Exploring how the concepts surrounding impending technological changes and social programs could effect housing
By Patrick Duffy
During the year leading up to the last Presidential election, we heard a lot about bringing back jobs to the United States. But what we didn’t hear much about was the increasingly important role that automation and artificial intelligence (AI) will have on the country’s job base, especially its potential impact on the housing market.
At first glance, the numbers are sobering: According to former President Obama’s final Economic Report of the President to Congress dated February 2016, up to 83 percent of jobs which pay under $20 per hour would be the first job dominoes to eventually fall to automation. While most of these types of jobs wouldn’t qualify workers to purchase a median-priced home in most areas, up to 31 percent of jobs paying $20 to $40 per hour will be next, and these are the types of jobs that allow many workers to grab that first rung of the home buying ladder.
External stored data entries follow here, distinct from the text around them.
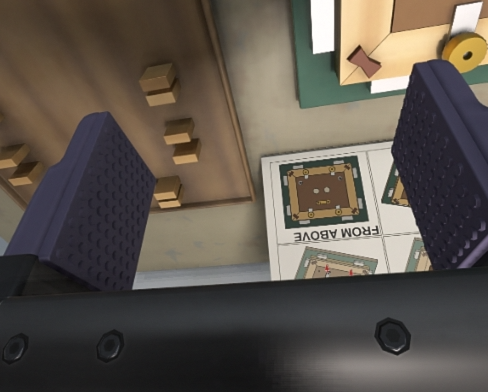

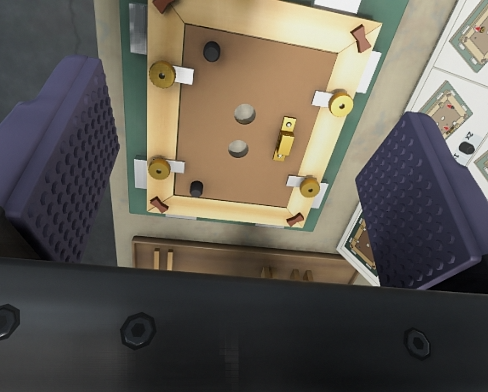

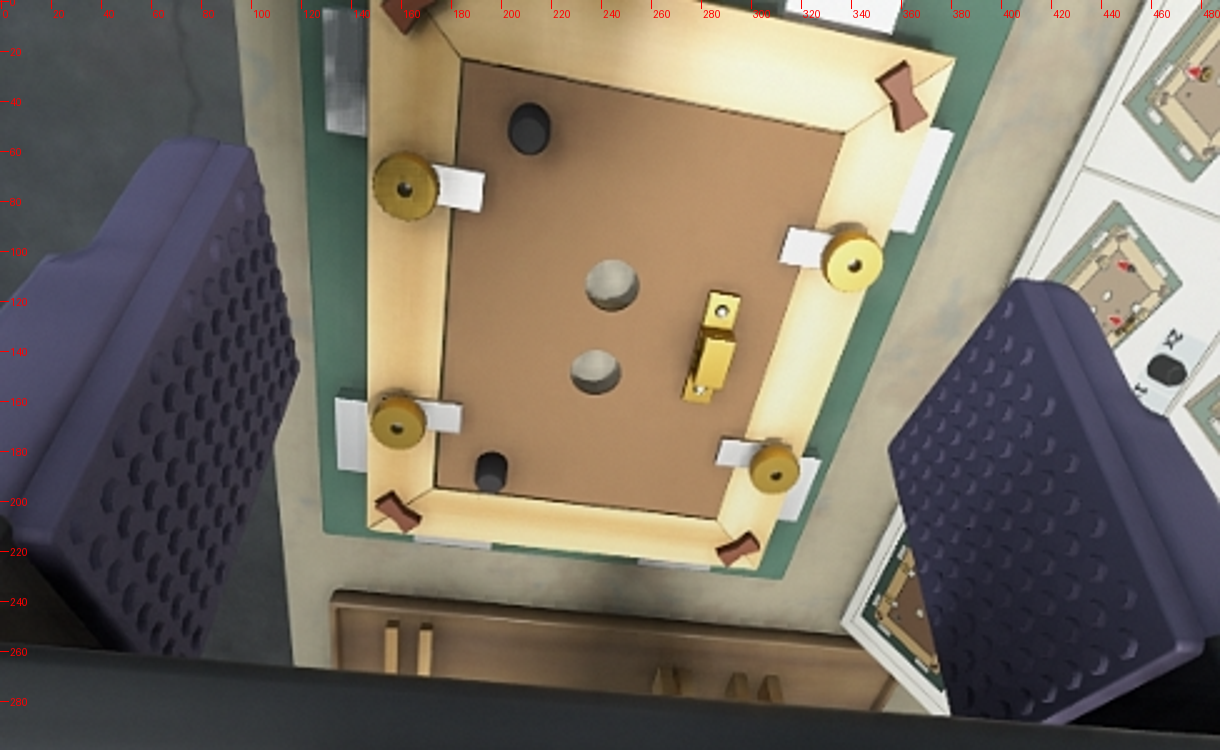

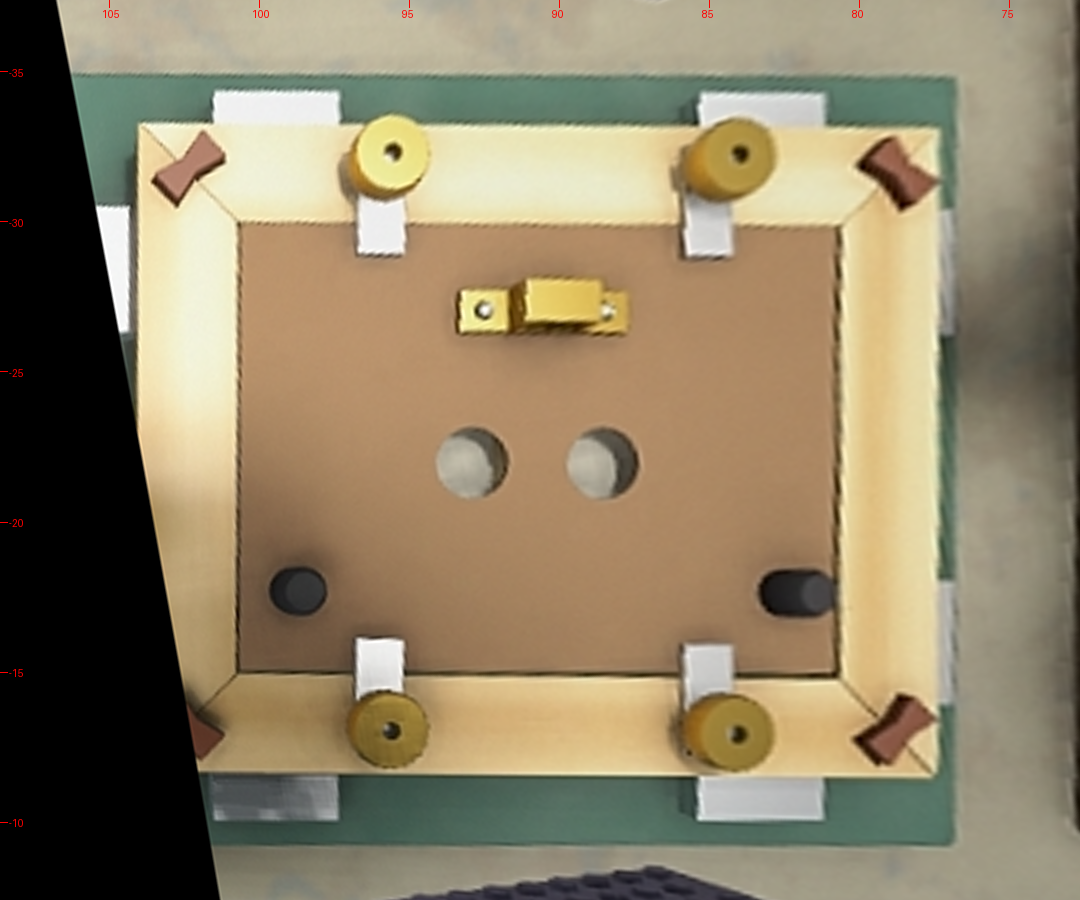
However, for those workers earning more than $40 per hour—typically the main draw for move-up housing—their focus on creativity, innovation and often complex communications will mean that just four percent of their jobs would be easily automated away. In fact, many economists have argued that it is automation, not outsourcing to other countries, which has led to the loss of most manufacturing jobs over the last few decades, especially in the auto industry.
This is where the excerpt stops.